I strongly recommend that you try to attempt the exercises yourself before looking at the solutions. Even if you initially feel that you’re making no progress, the mind is a strange and wonderful instrument and you might just get the answer after a restful nap.
My answers are organized into sections just like in the book. If you’re satisfied with your attempt and feel that you can’t proceed without help or you just want to confirm your answer then take a look!
Chapter 1: The Elements of Perspective
As the focus of this chapter is the synthetic approach to learning projective geometry, most problems are solved through construction. I started off doing the constructions by hand but thankfully discovered GeoGebra soon after and have been using it since. As the applet itself takes a while to load, I’ve uploaded the static image for each solution and linked to the applet in case you want to experiment with the solution. Click on the image to view it in full size. The $x$, $y$ and $z$ axes are colored red, green and blue respectively. Another really helpful tool is Maxima. Thankfully I don’t have to solve huge equations by hand anymore!

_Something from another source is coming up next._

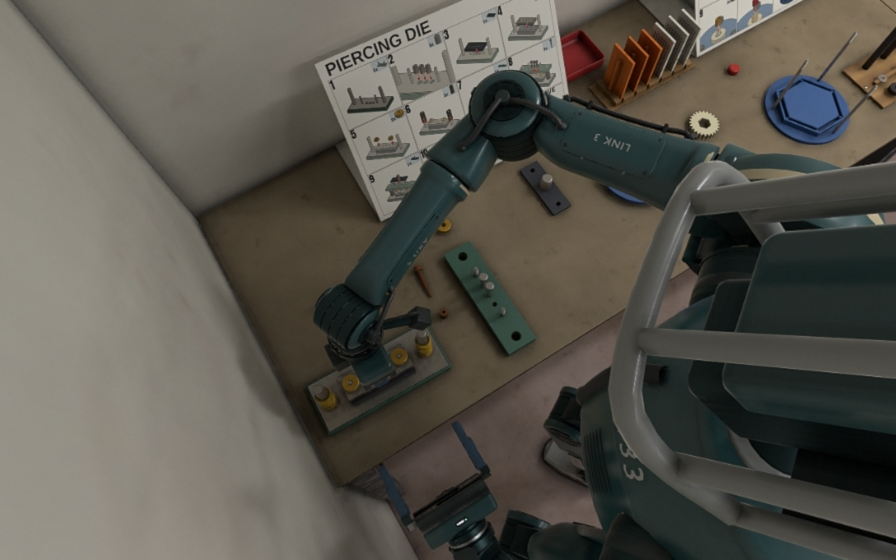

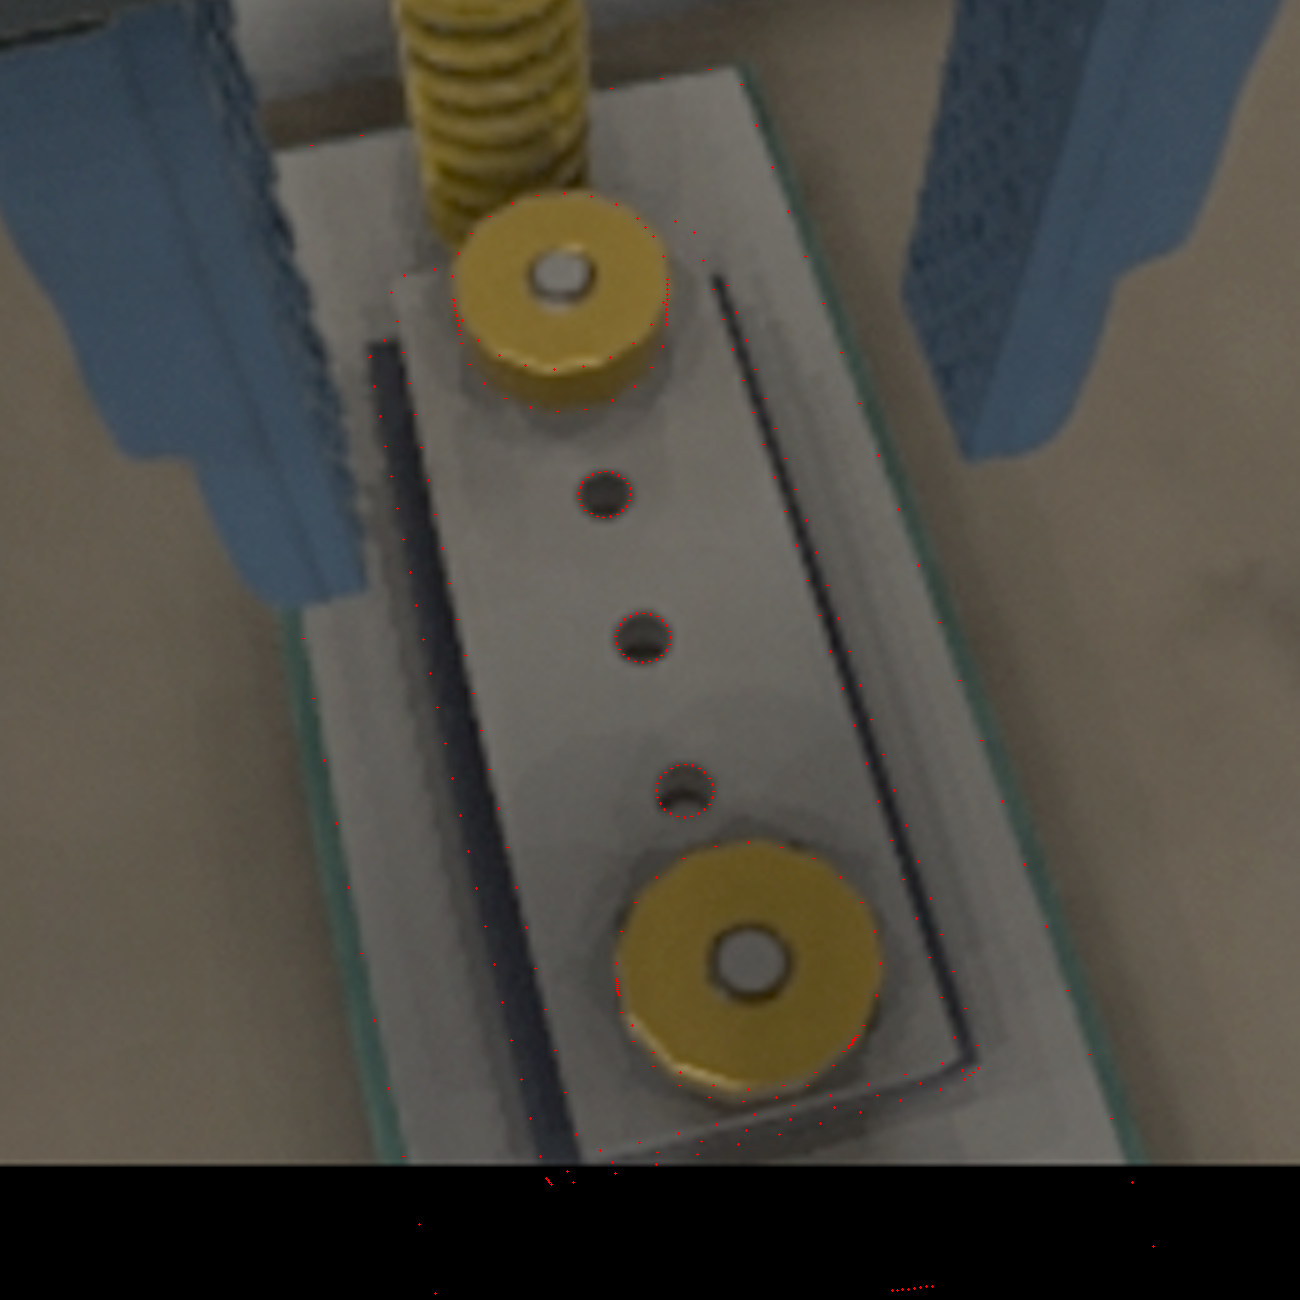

I love coming back to these questions after working through the later chapters. This way I can discover the relationships the author was trying to highlight through the exercises. In this section we discuss plane perspective transformations which are also called perspectivities (Section 4.4). By considering images of images we also come across the concept of projectivities (Section 4.5) without calling it so. To be more specific, we are discuss collineations of type III (Section 5.6) in this chapter.
Chapter 5: Linear Transformations in $\Pi_2$
This is mostly similar to the concept of “Change of basis”2 in Linear Algebra along with some particulars about the relationship between simultaneous point and line coordinate transformations.